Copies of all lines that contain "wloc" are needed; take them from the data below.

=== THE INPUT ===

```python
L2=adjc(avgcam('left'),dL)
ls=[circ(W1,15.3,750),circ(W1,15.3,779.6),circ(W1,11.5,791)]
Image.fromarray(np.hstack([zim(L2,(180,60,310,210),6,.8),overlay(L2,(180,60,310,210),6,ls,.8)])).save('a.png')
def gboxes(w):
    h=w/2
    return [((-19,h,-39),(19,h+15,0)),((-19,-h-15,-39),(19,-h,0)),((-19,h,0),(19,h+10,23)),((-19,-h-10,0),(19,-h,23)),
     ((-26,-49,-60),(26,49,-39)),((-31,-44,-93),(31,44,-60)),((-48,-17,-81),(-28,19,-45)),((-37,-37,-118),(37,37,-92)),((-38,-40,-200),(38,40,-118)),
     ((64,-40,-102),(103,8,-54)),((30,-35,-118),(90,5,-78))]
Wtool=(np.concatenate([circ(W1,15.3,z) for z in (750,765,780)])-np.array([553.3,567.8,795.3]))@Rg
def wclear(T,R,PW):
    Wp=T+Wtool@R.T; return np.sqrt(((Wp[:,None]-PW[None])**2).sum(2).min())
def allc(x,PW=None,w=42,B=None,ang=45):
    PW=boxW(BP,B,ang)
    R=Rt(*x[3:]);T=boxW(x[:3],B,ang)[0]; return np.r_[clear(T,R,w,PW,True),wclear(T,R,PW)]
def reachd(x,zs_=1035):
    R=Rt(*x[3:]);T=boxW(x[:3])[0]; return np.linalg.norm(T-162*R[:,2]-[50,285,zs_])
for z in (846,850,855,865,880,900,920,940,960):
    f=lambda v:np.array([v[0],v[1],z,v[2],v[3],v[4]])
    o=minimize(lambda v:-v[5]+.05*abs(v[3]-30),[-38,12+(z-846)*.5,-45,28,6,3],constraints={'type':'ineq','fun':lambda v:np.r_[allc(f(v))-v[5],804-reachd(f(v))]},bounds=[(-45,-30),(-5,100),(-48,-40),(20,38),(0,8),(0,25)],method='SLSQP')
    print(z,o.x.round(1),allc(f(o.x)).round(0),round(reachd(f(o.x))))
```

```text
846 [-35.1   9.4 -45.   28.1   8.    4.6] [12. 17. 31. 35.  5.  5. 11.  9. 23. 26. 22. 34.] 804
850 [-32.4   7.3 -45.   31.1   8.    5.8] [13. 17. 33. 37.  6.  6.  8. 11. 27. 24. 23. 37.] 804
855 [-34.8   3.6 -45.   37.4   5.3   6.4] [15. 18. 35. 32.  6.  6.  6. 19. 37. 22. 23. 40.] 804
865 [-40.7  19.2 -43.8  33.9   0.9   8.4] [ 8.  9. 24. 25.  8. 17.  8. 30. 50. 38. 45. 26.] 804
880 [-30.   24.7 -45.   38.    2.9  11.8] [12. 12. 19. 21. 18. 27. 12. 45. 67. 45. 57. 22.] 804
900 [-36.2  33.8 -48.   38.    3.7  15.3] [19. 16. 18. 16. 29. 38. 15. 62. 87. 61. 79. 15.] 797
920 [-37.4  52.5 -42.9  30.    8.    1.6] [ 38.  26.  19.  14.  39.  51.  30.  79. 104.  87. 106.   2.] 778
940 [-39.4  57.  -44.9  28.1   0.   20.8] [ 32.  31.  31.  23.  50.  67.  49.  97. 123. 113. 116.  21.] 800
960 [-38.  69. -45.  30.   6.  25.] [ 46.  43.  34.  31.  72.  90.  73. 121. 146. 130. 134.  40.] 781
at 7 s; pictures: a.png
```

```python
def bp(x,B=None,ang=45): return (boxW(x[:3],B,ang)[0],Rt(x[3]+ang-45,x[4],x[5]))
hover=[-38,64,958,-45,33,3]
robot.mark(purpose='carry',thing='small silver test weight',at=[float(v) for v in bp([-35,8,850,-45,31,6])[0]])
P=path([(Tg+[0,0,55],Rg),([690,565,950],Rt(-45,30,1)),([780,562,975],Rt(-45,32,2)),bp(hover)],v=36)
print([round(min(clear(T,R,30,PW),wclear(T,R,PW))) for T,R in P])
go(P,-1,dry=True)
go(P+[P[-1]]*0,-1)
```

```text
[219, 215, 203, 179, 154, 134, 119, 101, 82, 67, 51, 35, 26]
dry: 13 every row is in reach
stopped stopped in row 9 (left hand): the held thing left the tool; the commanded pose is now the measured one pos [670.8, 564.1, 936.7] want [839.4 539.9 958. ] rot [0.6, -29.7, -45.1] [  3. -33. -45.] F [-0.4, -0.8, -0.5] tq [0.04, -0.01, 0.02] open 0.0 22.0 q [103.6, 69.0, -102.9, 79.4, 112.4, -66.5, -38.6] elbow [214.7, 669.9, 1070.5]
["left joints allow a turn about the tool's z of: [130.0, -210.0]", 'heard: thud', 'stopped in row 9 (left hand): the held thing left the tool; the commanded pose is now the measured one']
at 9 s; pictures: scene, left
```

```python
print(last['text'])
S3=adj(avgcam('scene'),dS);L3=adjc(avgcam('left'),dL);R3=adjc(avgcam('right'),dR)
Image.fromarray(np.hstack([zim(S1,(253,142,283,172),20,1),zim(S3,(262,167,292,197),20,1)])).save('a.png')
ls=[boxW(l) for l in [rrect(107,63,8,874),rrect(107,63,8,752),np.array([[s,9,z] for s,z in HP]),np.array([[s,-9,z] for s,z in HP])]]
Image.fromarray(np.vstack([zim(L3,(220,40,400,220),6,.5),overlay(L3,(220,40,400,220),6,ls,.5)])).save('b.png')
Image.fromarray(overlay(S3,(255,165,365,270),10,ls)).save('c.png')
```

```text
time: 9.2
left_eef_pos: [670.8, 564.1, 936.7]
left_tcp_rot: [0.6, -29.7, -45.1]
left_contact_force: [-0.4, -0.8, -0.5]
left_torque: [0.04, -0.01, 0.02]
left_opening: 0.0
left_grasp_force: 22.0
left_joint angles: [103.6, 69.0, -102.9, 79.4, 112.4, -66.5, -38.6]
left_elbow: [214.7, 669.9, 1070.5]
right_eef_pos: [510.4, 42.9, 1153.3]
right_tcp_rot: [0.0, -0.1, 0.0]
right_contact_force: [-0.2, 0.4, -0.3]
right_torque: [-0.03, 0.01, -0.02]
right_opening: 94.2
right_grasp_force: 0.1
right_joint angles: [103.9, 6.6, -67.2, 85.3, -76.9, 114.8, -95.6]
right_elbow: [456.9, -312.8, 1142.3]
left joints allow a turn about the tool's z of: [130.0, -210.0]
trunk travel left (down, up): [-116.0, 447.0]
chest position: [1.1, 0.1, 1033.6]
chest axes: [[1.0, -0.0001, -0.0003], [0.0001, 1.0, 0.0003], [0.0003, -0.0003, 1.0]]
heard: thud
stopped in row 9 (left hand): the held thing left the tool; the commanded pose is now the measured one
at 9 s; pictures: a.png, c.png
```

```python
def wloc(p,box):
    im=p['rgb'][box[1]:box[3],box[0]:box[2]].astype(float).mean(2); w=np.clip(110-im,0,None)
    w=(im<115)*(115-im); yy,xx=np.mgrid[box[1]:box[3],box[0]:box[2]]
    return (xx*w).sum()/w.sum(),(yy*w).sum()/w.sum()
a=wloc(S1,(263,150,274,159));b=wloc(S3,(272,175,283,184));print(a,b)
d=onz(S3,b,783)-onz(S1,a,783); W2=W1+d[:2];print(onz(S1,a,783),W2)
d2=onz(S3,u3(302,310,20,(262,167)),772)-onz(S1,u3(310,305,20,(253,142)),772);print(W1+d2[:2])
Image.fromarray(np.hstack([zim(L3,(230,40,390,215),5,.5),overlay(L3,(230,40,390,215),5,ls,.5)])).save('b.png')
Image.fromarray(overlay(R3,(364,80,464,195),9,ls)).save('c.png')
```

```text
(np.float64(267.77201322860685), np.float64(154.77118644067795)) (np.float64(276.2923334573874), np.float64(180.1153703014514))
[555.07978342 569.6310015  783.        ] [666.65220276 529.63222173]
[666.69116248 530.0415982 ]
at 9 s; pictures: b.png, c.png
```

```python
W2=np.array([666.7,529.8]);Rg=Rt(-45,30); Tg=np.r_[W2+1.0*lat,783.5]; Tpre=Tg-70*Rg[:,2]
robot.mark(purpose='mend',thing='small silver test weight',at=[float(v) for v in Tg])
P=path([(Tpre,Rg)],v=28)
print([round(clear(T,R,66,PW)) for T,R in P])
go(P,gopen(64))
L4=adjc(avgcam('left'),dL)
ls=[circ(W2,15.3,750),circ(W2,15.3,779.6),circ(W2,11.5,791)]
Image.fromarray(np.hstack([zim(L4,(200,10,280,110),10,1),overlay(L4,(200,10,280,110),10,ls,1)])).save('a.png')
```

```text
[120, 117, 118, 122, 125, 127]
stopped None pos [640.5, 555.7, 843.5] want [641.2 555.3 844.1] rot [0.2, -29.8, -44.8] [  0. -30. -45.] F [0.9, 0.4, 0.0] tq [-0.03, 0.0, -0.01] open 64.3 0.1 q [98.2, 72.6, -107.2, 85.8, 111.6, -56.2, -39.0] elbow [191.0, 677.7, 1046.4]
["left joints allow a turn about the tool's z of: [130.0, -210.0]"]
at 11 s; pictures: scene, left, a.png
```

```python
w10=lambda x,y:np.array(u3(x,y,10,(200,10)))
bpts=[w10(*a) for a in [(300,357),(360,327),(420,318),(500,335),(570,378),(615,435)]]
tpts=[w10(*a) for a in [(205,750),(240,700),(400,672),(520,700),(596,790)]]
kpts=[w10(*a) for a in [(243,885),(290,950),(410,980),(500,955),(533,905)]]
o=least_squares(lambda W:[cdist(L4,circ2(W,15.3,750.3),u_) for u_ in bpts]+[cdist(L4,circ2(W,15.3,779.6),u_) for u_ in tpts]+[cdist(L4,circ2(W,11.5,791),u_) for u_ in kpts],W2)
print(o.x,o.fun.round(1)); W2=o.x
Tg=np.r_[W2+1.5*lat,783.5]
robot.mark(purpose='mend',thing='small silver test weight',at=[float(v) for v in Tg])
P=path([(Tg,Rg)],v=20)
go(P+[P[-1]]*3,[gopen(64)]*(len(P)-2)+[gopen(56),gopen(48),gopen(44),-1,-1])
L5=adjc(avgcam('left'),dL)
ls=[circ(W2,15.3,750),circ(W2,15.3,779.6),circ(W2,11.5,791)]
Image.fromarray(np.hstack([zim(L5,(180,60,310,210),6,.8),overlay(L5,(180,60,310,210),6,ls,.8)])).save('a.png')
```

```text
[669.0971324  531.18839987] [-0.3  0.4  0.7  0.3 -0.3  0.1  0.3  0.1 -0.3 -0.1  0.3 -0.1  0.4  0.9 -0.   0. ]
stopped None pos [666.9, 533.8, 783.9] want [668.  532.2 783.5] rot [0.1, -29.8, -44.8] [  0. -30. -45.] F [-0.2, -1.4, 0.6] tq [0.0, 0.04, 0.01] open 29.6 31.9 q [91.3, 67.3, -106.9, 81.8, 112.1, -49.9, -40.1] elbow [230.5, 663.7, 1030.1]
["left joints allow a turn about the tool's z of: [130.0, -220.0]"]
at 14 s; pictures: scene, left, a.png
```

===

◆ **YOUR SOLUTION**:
def wloc(p,box):
a=wloc(S1,(263,150,274,159));b=wloc(S3,(272,175,283,184));print(a,b)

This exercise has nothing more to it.